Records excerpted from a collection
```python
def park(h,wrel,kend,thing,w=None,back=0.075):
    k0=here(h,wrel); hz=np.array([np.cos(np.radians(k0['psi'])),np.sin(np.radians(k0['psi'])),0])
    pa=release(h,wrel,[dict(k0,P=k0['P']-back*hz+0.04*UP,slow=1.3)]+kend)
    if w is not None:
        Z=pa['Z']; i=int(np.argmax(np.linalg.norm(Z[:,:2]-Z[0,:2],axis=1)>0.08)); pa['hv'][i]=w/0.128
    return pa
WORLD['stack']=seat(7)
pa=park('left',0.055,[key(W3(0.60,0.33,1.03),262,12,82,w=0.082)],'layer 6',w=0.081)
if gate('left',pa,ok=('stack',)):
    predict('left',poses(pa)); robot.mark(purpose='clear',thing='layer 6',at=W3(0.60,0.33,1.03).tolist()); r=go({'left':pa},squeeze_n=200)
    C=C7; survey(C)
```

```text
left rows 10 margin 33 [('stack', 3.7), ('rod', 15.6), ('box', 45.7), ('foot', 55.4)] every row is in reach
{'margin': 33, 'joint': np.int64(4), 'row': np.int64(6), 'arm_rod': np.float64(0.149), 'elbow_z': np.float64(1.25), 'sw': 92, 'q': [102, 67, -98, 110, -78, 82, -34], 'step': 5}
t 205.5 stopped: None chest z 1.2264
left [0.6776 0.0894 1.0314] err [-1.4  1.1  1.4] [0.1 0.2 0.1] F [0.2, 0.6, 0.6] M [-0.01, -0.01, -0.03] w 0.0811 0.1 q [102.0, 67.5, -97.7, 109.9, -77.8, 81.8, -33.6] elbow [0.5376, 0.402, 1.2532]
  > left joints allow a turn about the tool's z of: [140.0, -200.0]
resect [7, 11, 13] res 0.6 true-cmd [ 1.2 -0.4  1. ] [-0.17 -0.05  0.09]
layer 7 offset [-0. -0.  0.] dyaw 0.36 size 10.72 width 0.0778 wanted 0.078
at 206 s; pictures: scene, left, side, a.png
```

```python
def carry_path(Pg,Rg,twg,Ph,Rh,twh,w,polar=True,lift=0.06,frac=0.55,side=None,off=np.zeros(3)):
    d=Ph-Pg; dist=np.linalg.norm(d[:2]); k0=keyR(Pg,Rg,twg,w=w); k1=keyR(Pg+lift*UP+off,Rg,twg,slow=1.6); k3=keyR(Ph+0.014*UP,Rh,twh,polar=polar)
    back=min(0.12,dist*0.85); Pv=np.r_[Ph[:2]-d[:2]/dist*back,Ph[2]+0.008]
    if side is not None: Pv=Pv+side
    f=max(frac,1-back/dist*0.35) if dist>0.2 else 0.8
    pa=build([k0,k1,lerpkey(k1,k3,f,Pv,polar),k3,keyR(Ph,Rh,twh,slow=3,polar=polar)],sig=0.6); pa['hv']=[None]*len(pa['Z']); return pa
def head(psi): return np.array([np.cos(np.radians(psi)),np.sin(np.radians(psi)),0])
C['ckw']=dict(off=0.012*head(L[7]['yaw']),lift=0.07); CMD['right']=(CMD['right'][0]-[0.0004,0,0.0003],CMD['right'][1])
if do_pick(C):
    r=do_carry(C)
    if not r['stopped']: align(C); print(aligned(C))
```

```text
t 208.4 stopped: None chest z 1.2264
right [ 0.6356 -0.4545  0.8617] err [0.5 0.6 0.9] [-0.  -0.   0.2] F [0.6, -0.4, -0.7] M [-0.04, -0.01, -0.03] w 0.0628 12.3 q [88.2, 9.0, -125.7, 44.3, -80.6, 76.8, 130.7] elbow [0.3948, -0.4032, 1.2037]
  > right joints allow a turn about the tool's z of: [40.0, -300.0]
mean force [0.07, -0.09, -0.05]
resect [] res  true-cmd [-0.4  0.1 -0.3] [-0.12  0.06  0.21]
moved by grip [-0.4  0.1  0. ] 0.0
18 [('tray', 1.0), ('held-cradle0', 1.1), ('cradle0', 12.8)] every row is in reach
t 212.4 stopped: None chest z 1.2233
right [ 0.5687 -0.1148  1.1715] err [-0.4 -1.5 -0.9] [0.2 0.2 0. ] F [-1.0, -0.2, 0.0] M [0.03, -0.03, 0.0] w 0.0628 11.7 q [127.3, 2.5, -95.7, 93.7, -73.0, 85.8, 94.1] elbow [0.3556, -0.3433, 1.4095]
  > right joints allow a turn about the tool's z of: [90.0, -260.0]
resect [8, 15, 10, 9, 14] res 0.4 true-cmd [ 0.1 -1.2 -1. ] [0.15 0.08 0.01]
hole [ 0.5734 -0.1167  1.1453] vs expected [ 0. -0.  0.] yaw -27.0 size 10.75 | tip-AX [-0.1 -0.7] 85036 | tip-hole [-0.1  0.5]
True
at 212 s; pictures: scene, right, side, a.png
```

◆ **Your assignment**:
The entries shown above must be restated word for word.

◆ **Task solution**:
```python
def park(h,wrel,kend,thing,w=None,back=0.075):
    k0=here(h,wrel); hz=np.array([np.cos(np.radians(k0['psi'])),np.sin(np.radians(k0['psi'])),0])
    pa=release(h,wrel,[dict(k0,P=k0['P']-back*hz+0.04*UP,slow=1.3)]+kend)
    if w is not None:
        Z=pa['Z']; i=int(np.argmax(np.linalg.norm(Z[:,:2]-Z[0,:2],axis=1)>0.08)); pa['hv'][i]=w/0.128
    return pa
WORLD['stack']=seat(7)
pa=park('left',0.055,[key(W3(0.60,0.33,1.03),262,12,82,w=0.082)],'layer 6',w=0.081)
if gate('left',pa,ok=('stack',)):
    predict('left',poses(pa)); robot.mark(purpose='clear',thing='layer 6',at=W3(0.60,0.33,1.03).tolist()); r=go({'left':pa},squeeze_n=200)
    C=C7; survey(C)
```

```text
left rows 10 margin 33 [('stack', 3.7), ('rod', 15.6), ('box', 45.7), ('foot', 55.4)] every row is in reach
{'margin': 33, 'joint': np.int64(4), 'row': np.int64(6), 'arm_rod': np.float64(0.149), 'elbow_z': np.float64(1.25), 'sw': 92, 'q': [102, 67, -98, 110, -78, 82, -34], 'step': 5}
t 205.5 stopped: None chest z 1.2264
left [0.6776 0.0894 1.0314] err [-1.4  1.1  1.4] [0.1 0.2 0.1] F [0.2, 0.6, 0.6] M [-0.01, -0.01, -0.03] w 0.0811 0.1 q [102.0, 67.5, -97.7, 109.9, -77.8, 81.8, -33.6] elbow [0.5376, 0.402, 1.2532]
  > left joints allow a turn about the tool's z of: [140.0, -200.0]
resect [7, 11, 13] res 0.6 true-cmd [ 1.2 -0.4  1. ] [-0.17 -0.05  0.09]
layer 7 offset [-0. -0.  0.] dyaw 0.36 size 10.72 width 0.0778 wanted 0.078
at 206 s; pictures: scene, left, side, a.png
```

```python
def carry_path(Pg,Rg,twg,Ph,Rh,twh,w,polar=True,lift=0.06,frac=0.55,side=None,off=np.zeros(3)):
    d=Ph-Pg; dist=np.linalg.norm(d[:2]); k0=keyR(Pg,Rg,twg,w=w); k1=keyR(Pg+lift*UP+off,Rg,twg,slow=1.6); k3=keyR(Ph+0.014*UP,Rh,twh,polar=polar)
    back=min(0.12,dist*0.85); Pv=np.r_[Ph[:2]-d[:2]/dist*back,Ph[2]+0.008]
    if side is not None: Pv=Pv+side
    f=max(frac,1-back/dist*0.35) if dist>0.2 else 0.8
    pa=build([k0,k1,lerpkey(k1,k3,f,Pv,polar),k3,keyR(Ph,Rh,twh,slow=3,polar=polar)],sig=0.6); pa['hv']=[None]*len(pa['Z']); return pa
def head(psi): return np.array([np.cos(np.radians(psi)),np.sin(np.radians(psi)),0])
C['ckw']=dict(off=0.012*head(L[7]['yaw']),lift=0.07); CMD['right']=(CMD['right'][0]-[0.0004,0,0.0003],CMD['right'][1])
if do_pick(C):
    r=do_carry(C)
    if not r['stopped']: align(C); print(aligned(C))
```

```text
t 208.4 stopped: None chest z 1.2264
right [ 0.6356 -0.4545  0.8617] err [0.5 0.6 0.9] [-0.  -0.   0.2] F [0.6, -0.4, -0.7] M [-0.04, -0.01, -0.03] w 0.0628 12.3 q [88.2, 9.0, -125.7, 44.3, -80.6, 76.8, 130.7] elbow [0.3948, -0.4032, 1.2037]
  > right joints allow a turn about the tool's z of: [40.0, -300.0]
mean force [0.07, -0.09, -0.05]
resect [] res  true-cmd [-0.4  0.1 -0.3] [-0.12  0.06  0.21]
moved by grip [-0.4  0.1  0. ] 0.0
18 [('tray', 1.0), ('held-cradle0', 1.1), ('cradle0', 12.8)] every row is in reach
t 212.4 stopped: None chest z 1.2233
right [ 0.5687 -0.1148  1.1715] err [-0.4 -1.5 -0.9] [0.2 0.2 0. ] F [-1.0, -0.2, 0.0] M [0.03, -0.03, 0.0] w 0.0628 11.7 q [127.3, 2.5, -95.7, 93.7, -73.0, 85.8, 94.1] elbow [0.3556, -0.3433, 1.4095]
  > right joints allow a turn about the tool's z of: [90.0, -260.0]
resect [8, 15, 10, 9, 14] res 0.4 true-cmd [ 0.1 -1.2 -1. ] [0.15 0.08 0.01]
hole [ 0.5734 -0.1167  1.1453] vs expected [ 0. -0.  0.] yaw -27.0 size 10.75 | tip-AX [-0.1 -0.7] 85036 | tip-hole [-0.1  0.5]
True
at 212 s; pictures: scene, right, side, a.png
```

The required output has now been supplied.